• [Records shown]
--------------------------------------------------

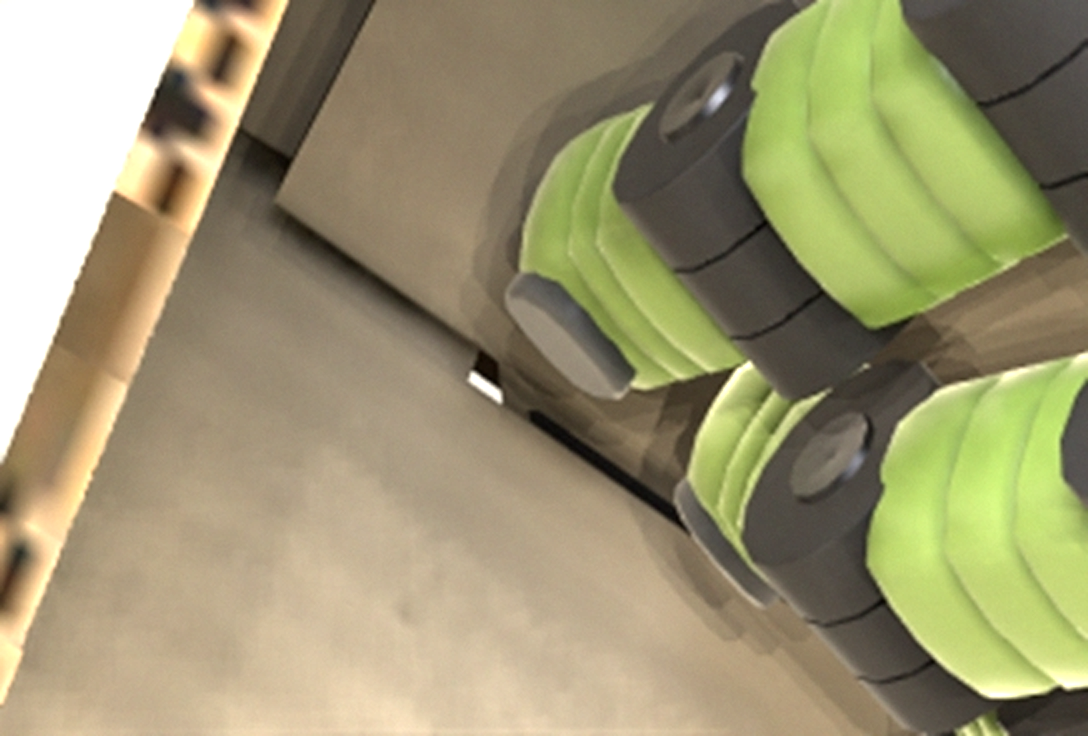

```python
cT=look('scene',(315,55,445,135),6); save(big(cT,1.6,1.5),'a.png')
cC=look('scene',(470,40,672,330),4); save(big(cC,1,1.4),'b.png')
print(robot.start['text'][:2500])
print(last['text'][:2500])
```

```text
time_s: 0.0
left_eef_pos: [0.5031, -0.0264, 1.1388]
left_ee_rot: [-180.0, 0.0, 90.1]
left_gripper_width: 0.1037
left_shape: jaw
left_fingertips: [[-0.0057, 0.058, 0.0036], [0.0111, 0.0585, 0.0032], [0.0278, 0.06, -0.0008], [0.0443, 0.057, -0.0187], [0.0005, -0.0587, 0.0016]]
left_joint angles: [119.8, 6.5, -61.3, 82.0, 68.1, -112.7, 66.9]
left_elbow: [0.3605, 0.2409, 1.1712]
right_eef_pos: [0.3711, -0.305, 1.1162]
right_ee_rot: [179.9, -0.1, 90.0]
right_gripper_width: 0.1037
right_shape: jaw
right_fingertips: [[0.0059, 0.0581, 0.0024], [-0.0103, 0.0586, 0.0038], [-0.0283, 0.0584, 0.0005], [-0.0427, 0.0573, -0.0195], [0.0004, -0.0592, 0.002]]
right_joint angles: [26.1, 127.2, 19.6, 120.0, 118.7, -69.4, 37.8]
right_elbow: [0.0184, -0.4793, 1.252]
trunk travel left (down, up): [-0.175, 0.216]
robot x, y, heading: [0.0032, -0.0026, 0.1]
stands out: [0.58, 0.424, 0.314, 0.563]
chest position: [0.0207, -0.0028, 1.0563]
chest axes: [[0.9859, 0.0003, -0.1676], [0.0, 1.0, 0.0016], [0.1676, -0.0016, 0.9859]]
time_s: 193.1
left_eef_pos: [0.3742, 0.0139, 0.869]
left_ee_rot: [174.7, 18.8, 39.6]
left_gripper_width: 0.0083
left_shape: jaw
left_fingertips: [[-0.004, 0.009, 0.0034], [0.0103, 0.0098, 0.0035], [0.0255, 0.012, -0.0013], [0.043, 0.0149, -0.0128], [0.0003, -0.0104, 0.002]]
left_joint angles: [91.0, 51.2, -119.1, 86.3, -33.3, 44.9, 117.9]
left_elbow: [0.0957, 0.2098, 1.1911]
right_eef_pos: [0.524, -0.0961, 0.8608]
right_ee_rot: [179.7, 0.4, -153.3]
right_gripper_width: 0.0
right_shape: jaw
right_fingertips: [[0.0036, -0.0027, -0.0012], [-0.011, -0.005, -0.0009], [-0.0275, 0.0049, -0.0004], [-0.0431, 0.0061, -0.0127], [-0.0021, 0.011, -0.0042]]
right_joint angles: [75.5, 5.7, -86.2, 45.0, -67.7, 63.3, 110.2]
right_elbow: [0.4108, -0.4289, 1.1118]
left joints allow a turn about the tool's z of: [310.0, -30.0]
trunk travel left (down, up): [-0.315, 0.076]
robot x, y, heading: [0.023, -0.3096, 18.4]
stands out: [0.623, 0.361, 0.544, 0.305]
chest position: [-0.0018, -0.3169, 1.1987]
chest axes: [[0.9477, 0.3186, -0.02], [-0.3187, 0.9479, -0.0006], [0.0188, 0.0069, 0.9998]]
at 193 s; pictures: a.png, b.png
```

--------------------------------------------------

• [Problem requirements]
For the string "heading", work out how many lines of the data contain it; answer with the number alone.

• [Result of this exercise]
2